Fest steht, dass die Süssspeise wirklich den Namen der russischen Ballerina trägt, die Ende der Zwanzigerjahre in beiden Ländern gastierte. Der Oxford English Dictionary nennt Neuseeland als Ursprungsort, weil 1927 dort das älteste bekannte Rezept mit dem Namen Pavlova gefunden wurde. Für die Australier hingegen steht fest, dass der deutschstämmige Küchenchef des Hotels Esplanade in Perth die Eiweisstorte 1935 erstmals mit der Bemerkung kreiert habe, sie sei so leicht wie die Pavlova. Für die Form des Baiser habe er sich vom Tutu der weltbekannten Tänzerin inspirieren lassen.
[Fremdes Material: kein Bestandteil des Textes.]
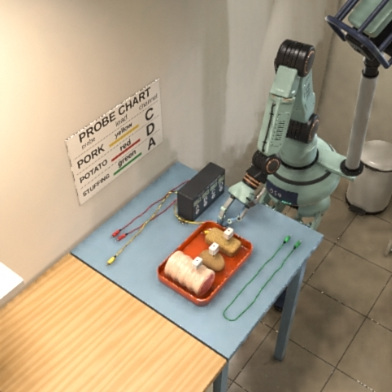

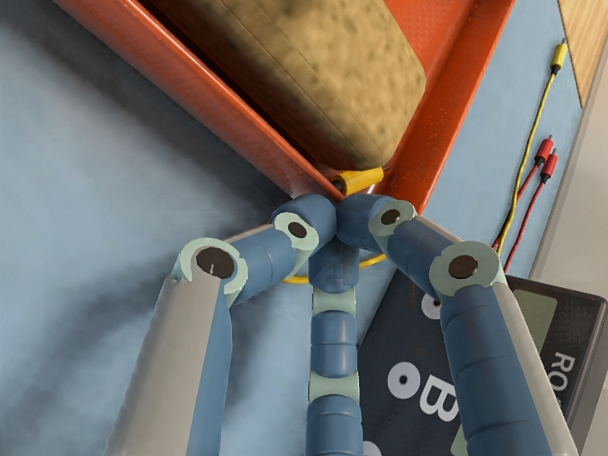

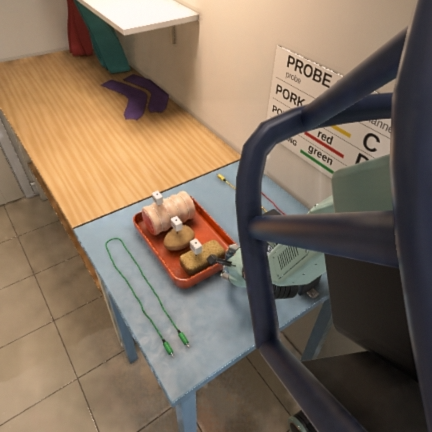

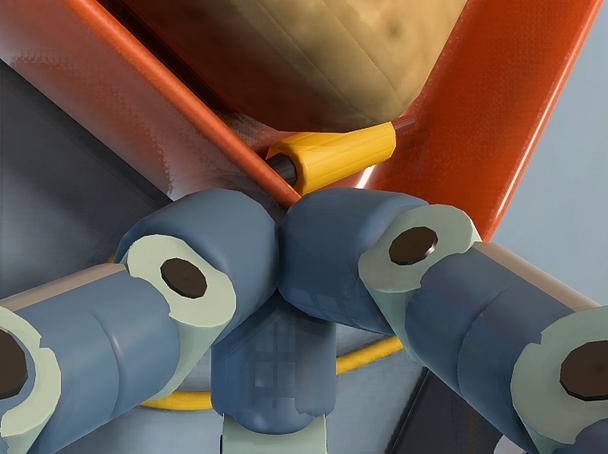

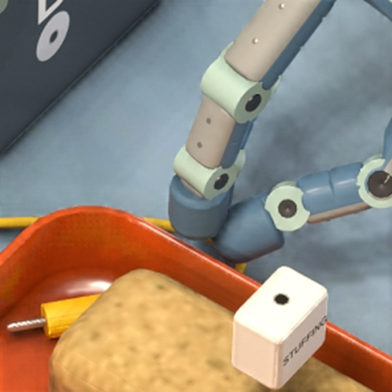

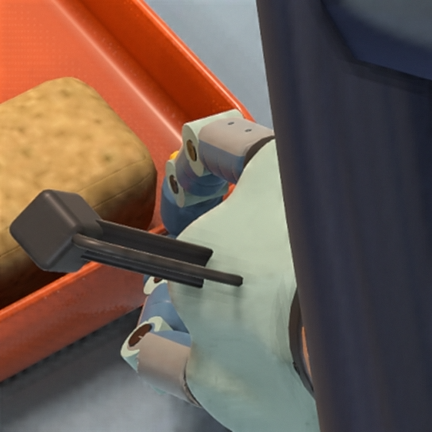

Eine neuseeländische Anthropologin hat nach intensiver Recherche herausgefunden, dass das Dessert in Neuseeland nachweislich vor 1935 unter dem Namen Pavlova genossen worden war. Allerdings handelte es sich damals um kleine Portionentörtchen und nicht um eine grosse für mehrere Portionen, wie sie im Hotel Esplanade aufgetischt wurde. Alles nur eine Frage der Form und der Grösse? Wer weiss, ich mag diese wunderbaren Geschichten, nach denen weltbekannte Speisen entstanden sein sollen. Sie können nie ganz bewiesen werden, sind aber immer schön zu lesen und zu hören.

Fest steht im Falle der Pavlova nur, dass sich die Tänzerin wohl nie an einem Baiser mit ihrem Namen erfreuen konnte. Schade. Anna Pavlova starb 1931 in Den Haag mit nur 49 Jahren an einer Lungenentzündung.

PS. Wir machen die Pavlova stets nach einem Rezept von Betty Bossi.